In another study that examined the relationship between social media and romantic relationships, researchers studied the way in which self-esteem affects individuals’ feelings of jealousy and relationship happiness. They found that feelings of “jealousy [are] more pronounced for individuals with low self-esteem” and that in terms of relationship happiness, those with low self-esteem “gained more than individuals with high self-esteem”.

Therefore, the effects of both jealousy and happiness in teenage dating as a result of their partner’s social media behavior appear to be more frequent and more drastic in the case of those with low self-esteem. While those with high self-esteem still experience both in their relationships, the level of jealousy and happiness tend to be more moderate.

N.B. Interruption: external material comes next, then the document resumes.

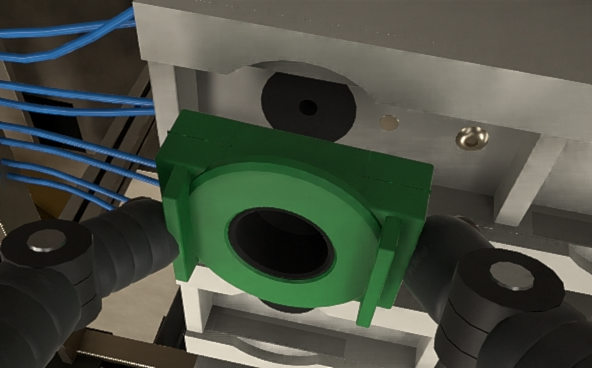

Ultimately, these findings led me to come up with The Social Sensitivity Theory. This theory is the idea that teenage couples are easily susceptible to the behaviors of their significant other on social media, both positive and negative, and that the feelings of relationship happiness and jealousy, and emotions similar to them, are not constant. These feelings carry a lot of influence in the overall quality of one’s relationship, and because the presence of social media both exacerbates feelings of jealousy and promotes feelings of happiness very quickly, the condition of one’s relationship can quite easily fluctuate from good to bad.

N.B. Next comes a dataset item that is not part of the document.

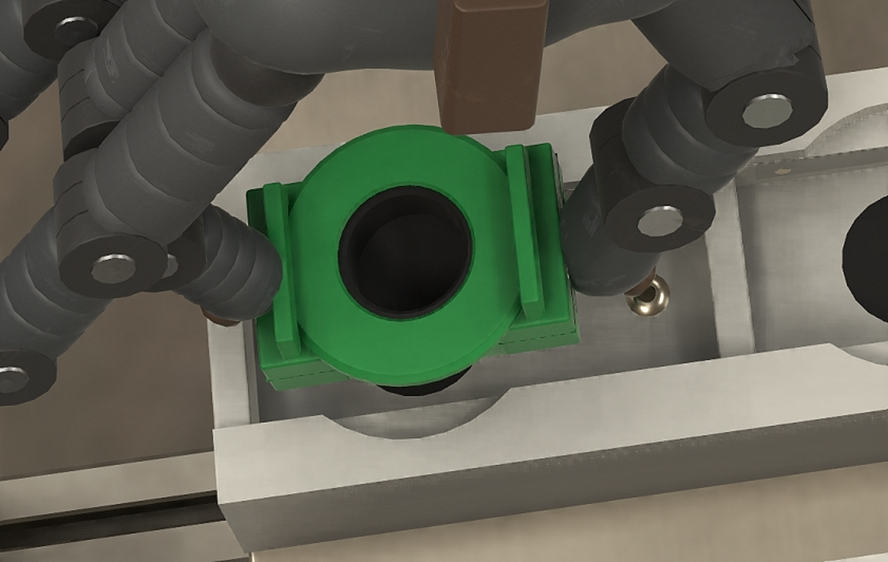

All of these ideas and examples can seem somewhat obvious and unimportant, as many may think that social media and people’s online behavior are inauthentic and attention-seeking. However, my goal is to show that the interactions that occur on social media have real world implications on the people who use them, and that specifically in dating, the importance of social media behavior can sometimes carry equal weight to the importance of in-person behavior. Whether it be good or bad, the course of a relationship can be dramatically impacted by one’s presence online, and ultimately, I believe individuals need to finally recognize the authenticity and relevance that social media holds today.